Haymarket Books [1] / By Rory Fanning [2]

Why I Left the Military to Walk Across America
November 7, 2014 |

The following is an excerpt from Rory Fanning's new book Worth Fighting For: An Army Ranger's Journey Out of the Military and Across America [3] (Haymarket Books [1], 2014). Reprinted here with permission.

CHICAGO O’HARE INTERNATIONAL AIRPORT
September 17, 2008

“What can I throw out?”
My new blue Deuter backpack was placed on a large stainless steel scale at the check-in counter at O’Hare Airport. The scale flashed: forty-nine pounds. I knew it would be close—if your bag weighs more than fifty pounds, they hit you for another fifty dollars. In addition to nearly every song Woody Guthrie ever recorded, it held my house, bed, clothes, and a few other necessities for the next nine months. I was leaving Chicago with as little as possible to walk across the country for Pat Tillman, a man with whom I’d had perhaps a dozen conversations. The whole thing felt strange, new, and exhilarating.

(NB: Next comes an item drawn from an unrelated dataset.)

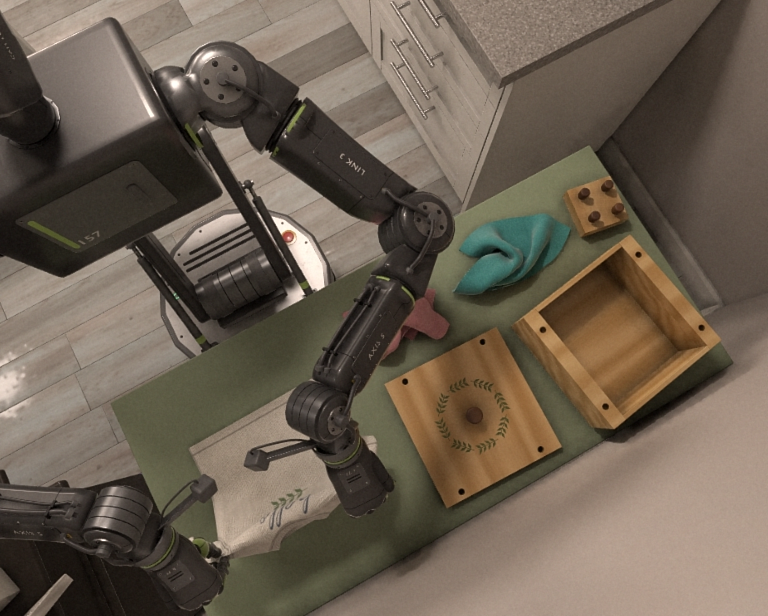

On the plane, time slipped away like a handful of ocean water. I’d quit my job at the bank the week before, less than a month before the stock-market crash that kicked off what came to be known as the Great Recession. The wheels bounced to the ground. My pack and I were in a hazy and humid Norfolk, Virginia.

VIRGINIA BEACH, VA | Mile 0

Population 437,994 | Est. 1906

For exile hath more terror in his look, much more than death: do not say “banishment.”
—William Shakespeare,Romeo and Juliet

A cab pulled to the curb of the terminal. I hopped in and said, “Take me to the ocean.”
“The ocean is a big place. Where specifically?” the driver replied.

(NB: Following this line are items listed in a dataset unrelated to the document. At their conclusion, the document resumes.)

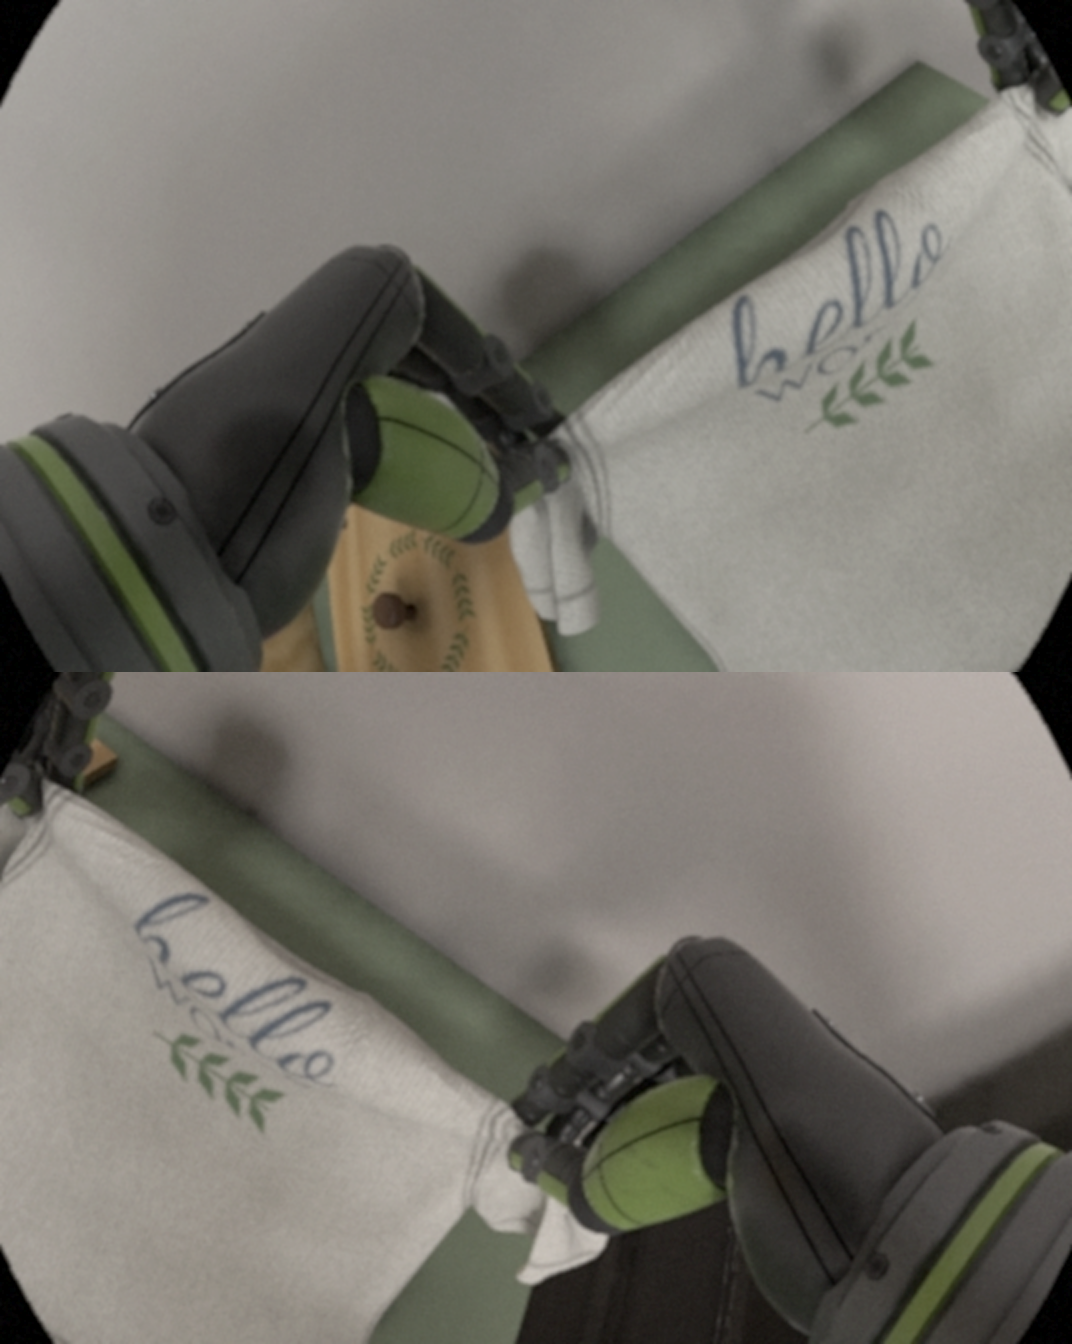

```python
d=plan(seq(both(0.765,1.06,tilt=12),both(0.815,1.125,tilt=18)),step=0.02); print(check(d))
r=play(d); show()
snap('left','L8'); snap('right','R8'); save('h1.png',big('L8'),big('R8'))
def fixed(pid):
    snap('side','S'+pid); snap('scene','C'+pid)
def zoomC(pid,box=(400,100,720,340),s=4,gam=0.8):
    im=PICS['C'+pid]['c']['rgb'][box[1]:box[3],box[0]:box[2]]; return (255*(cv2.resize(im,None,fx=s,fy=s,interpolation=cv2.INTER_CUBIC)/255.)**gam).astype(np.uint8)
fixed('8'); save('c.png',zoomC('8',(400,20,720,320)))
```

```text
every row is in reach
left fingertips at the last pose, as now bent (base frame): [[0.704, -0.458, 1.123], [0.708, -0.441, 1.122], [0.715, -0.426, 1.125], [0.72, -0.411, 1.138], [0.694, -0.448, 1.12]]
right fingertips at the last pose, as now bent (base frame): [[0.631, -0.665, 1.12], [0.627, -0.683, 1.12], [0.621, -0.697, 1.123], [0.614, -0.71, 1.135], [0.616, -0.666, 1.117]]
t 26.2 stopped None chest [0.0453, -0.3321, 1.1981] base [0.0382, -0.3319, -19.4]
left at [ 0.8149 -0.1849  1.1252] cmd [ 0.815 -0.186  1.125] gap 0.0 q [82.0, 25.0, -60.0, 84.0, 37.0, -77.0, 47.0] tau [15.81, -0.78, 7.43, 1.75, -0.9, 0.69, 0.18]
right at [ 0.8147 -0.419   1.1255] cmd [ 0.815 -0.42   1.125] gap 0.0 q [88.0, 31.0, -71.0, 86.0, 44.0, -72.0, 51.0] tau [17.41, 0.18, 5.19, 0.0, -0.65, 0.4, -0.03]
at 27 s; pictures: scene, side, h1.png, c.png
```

It doesn’t matter. I’m on a budget, so take the fastest route.”

He shrugged and started driving. I rolled down the window to let the late-summer wind erase my uneasy thoughts.

Mike Gooding, a reporter from Norfolk’s ABC affiliate, met me a few feet from the water on Virginia Beach to ask me about my walk and the Pat Tillman Foundation. The foundation thought my plan was interesting and worth supporting, but I sensed an apprehension in their endorsement. They were and are rightly protective of Pat Tillman’s name. I could understand why they didn’t want people co-opting Pat’s life for self-interested reasons, as so many others have done.

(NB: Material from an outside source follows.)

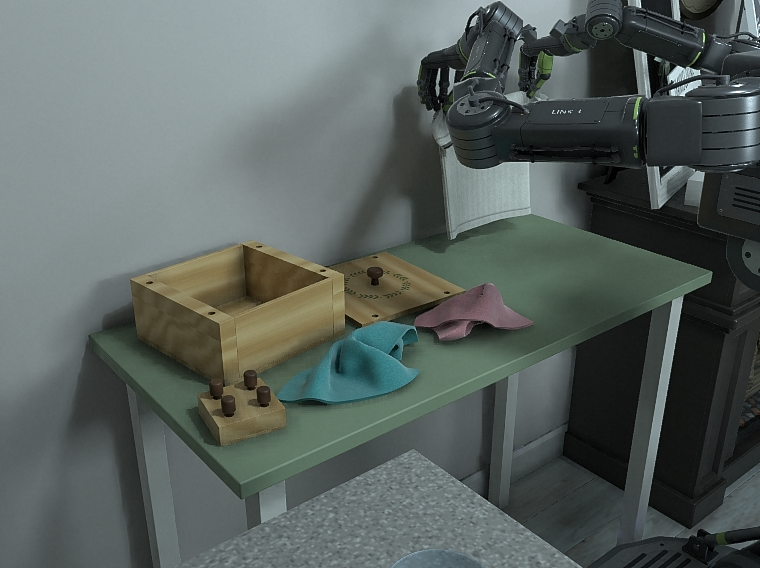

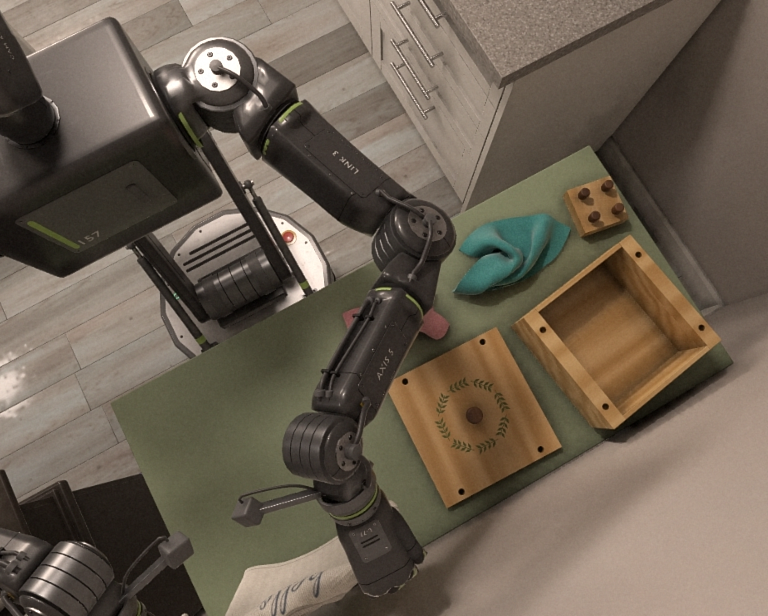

Gooding asked why I was walking across the country. I felt like a ventriloquist was forcing me to respond. “I want to raise $3.6 million for the Pat Tillman Foundation—the contract Pat Tillman, the former NFL star turned down to join the military. . . This country needs more people to make decisions like Pat’s . . .” I stumbled.

A more thorough answer would have gone something like this:

Four years before, I had been in purgatory with the US military—the Second Army Ranger Battalion. After two deployments to Afghanistan, I had become one of the first Rangers, if not the first Ranger, to formally reject my unit’s orders to Iraq and Afghanistan. I was a conscientious objector. For six months, while they figured out what to do with me, I painted curbs yellow, scrubbed grills, baked cake, cut grass, washed dishes, and absorbed the ridicule of my chain of command. I did my best to numb myself and saw the world as if looking out of binoculars through the wrong end—everything felt small and distant.

Occasionally I’d see a demeaning smirk or hear “Pussy!” in the chow hall as I served my former comrades. Sometimes I became lost in their ideas of what it meant to be a man: I would drop my eyes and they’d feel stronger. At quieter moments, I lay in the dark on a sheetless mattress with an old sweatshirt as my pillow and wondered which of them could do what I was doing.

Rejecting the mission of a Ranger was like rejecting your brother. Rangers stick together. They do not question authority. Those who do are outcasts. In the Rangers’ world, there are two types of men: Rangers and civilians. Rangers are courageous, honorable, strong, and determined. Civilians are cowardly, undisciplined, and weak. I now fell into the civilian category. This made it hard to trust my decision.

I hopped on a plane for Chicago and went AWOL after six months of punishment detail to force a hand on my case—and to see a woman I’d been talking to. I returned after five days and a heated phone conversation with the sergeant major. “Get your motherfucking ass back here—now!” he screamed. Forcing a confident tone, I said, from a busy street corner in Chicago, “You don’t get to tell me what to do anymore. If I come back it’s because I want to, not because of anything you say.” No one spoke to the sergeant major that way.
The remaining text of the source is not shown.